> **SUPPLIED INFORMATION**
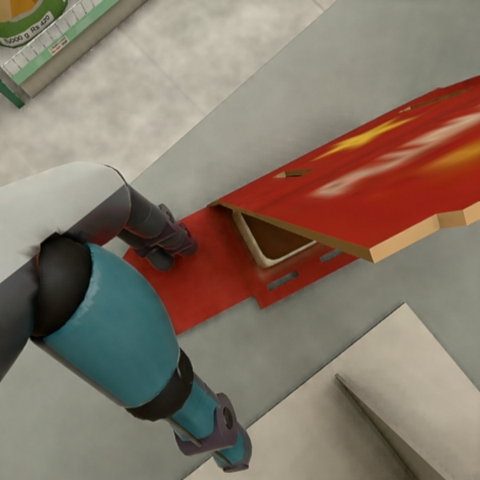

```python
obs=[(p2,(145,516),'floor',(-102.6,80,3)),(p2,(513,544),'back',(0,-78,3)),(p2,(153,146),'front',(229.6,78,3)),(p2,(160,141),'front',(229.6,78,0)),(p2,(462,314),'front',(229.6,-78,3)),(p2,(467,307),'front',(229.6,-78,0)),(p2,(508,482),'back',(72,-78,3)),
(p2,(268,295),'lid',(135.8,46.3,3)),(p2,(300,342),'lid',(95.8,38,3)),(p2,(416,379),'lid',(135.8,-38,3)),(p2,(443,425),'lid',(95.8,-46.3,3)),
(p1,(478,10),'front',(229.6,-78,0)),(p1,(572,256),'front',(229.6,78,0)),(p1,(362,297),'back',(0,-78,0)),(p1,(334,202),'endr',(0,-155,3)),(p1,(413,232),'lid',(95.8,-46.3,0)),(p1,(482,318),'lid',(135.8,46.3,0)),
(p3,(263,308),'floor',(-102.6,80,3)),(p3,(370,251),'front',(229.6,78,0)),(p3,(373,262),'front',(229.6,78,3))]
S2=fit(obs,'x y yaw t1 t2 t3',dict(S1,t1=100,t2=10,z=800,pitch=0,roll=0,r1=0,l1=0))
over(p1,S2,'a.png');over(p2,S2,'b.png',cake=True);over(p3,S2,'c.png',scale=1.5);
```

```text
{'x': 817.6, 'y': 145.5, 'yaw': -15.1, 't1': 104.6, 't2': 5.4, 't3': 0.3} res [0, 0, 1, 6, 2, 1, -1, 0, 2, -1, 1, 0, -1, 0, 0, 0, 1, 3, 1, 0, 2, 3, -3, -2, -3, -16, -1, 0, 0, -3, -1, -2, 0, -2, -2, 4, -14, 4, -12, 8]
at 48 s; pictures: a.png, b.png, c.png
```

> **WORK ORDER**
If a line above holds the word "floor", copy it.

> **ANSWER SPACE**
obs=[(p2,(145,516),'floor',(-102.6,80,3)),(p2,(513,544),'back',(0,-78,3)),(p2,(153,146),'front',(229.6,78,3)),(p2,(160,141),'front',(229.6,78,0)),(p2,(462,314),'front',(229.6,-78,3)),(p2,(467,307),'front',(229.6,-78,0)),(p2,(508,482),'back',(72,-78,3)),
(p3,(263,308),'floor',(-102.6,80,3)),(p3,(370,251),'front',(229.6,78,0)),(p3,(373,262),'front',(229.6,78,3))]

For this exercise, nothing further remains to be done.